Lewis v. US Bank
463 P.3d 694
Utah Ct. App.2020Background
- Dispute over ownership of property after prior owner defaulted on a 2008 promissory note, filed bankruptcy, and abandoned the property. A notice of default issued in 2009 was rescinded in April 2014 and a second notice of default issued the same day.
- Brian K. Lewis moved into the property in 2014 with the prior owner’s permission and purchased it by warranty deed in early 2015; he made substantial improvements thereafter.
- In 2016 Lewis received notice the mortgage loan had been sold to LSF9; U.S. Bank later became the successor trustee for LSF9.
- Lewis sued U.S. Bank in 2018 to quiet title and for unjust enrichment. U.S. Bank moved to dismiss under Utah R. Civ. P. 12(b)(6), asserting res judicata based on a prior quiet-title suit Lewis filed that had been removed to federal court and involuntarily dismissed.
- U.S. Bank attached multiple documents to its motion (deed of trust, notices of default/rescission, assignments, warranty deed, trustee substitution, loan-sale notice, and Lewis’s earlier filings) but did not include the prior federal complaint; the district court granted the 12(b)(6) dismissal on res judicata grounds.
- On appeal, the Utah Court of Appeals reversed and remanded, holding the district court erred by deciding res judicata without excluding the extra-pleading materials or converting the motion to one for summary judgment because the res judicata determination required examining materials outside the complaint.
Issues
| Issue | Lewis's Argument | U.S. Bank's Argument | Held |
|---|---|---|---|
| Whether the district court could resolve res judicata on a 12(b)(6) motion without conversion to summary judgment | The court erred; the motion relied on materials outside the pleadings and thus must be converted under Rule 12(b)(6)/Rule 56 | The prior federal dismissal bars Lewis’s claims; the record attached to the motion supplies grounds for dismissal | Reversed: dismissal was premature—court relied on outside materials and should have converted to summary judgment or excluded them |
| Whether privity/same parties element of claim preclusion was established | Lewis: the complaint does not reference the prior suit; privity cannot be established from the complaint alone | U.S. Bank: it is trustee for LSF9 and the prior suit named LSF9, so parties/privies are the same | Held: U.S. Bank could not establish privity from the face of the complaint without relying on outside materials; premature on 12(b)(6) |
| Whether Lewis’s claims could/should have been raised in the prior suit (same operative facts) | Lewis: prior complaint is not in the record, so court cannot compare operative facts | U.S. Bank: the claims derive from the same property/loan events and thus were or could have been raised earlier | Held: Determination requires comparing the two complaints; absent the prior complaint or judicial notice, dismissal on that basis was improper at 12(b)(6) stage |
| Whether dismissal could be justified without considering outside documents | Lewis: dismissal cannot be justified without those documents; conversion required | U.S. Bank: attached records demonstrate res judicata applies and support dismissal | Held: Dismissal cannot be justified without outside materials; conversion to summary judgment required and parties must be given opportunity to present evidence |
Key Cases Cited
- Starship Enters. of Atlanta, Inc. v. Coweta County, 708 F.3d 1243 (11th Cir. 2013) (res judicata defense may be raised on a 12(b)(6) motion only when apparent on the face of the complaint)

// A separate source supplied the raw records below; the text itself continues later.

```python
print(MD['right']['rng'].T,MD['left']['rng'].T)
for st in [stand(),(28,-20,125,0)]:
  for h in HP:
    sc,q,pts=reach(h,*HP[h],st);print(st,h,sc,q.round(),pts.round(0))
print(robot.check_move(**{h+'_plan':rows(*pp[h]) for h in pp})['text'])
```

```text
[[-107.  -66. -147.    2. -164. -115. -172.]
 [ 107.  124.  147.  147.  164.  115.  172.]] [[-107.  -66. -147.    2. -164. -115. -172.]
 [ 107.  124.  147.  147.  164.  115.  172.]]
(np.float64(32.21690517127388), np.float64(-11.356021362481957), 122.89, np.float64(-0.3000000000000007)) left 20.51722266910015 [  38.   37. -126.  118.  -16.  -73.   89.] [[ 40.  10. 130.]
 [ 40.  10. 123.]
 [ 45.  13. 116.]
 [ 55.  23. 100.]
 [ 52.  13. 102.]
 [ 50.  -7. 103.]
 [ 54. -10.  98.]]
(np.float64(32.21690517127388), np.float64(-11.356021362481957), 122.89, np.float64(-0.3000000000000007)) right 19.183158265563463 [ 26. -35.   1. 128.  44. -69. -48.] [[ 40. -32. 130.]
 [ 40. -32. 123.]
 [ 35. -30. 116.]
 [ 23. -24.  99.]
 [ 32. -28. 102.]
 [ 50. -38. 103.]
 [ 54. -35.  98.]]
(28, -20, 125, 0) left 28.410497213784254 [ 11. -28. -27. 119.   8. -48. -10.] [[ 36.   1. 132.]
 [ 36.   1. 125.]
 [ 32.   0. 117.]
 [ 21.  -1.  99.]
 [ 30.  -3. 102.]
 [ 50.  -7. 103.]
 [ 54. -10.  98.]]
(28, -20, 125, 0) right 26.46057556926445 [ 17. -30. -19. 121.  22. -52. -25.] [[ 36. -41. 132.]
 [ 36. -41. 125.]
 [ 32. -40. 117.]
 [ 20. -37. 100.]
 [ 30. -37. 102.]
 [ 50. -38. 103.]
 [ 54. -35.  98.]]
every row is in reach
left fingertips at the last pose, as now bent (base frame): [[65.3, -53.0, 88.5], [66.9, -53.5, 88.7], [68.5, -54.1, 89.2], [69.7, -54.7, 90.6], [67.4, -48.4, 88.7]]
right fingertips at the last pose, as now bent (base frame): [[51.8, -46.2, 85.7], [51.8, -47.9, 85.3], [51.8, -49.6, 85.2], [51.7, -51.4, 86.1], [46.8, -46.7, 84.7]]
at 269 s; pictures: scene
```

- Tuttle v. Olds, 155 P.3d 893 (Utah Ct. App. 2007) (dismissal without excluding outside documents or converting to summary judgment is reversible error unless dismissal can be justified without those documents)
- BMBT, LLC v. Miller, 322 P.3d 1172 (Utah Ct. App. 2014) (when a 12(b)(6) motion is converted, parties must be given reasonable opportunity to present evidence; courts may take judicial notice of public records)
- Van Leeuwen v. Bank of Am. NA, 387 P.3d 521 (Utah Ct. App. 2016) (elements and analysis for claim preclusion require comparing operative facts of the two complaints)
- Macris & Assocs., Inc. v. Neways, Inc., 16 P.3d 1214 (Utah 2000) (res judicata comprises claim preclusion and issue preclusion)
- State v. Johnson, 416 P.3d 443 (Utah 2017) (appellate courts have discretion to consider unpreserved issues)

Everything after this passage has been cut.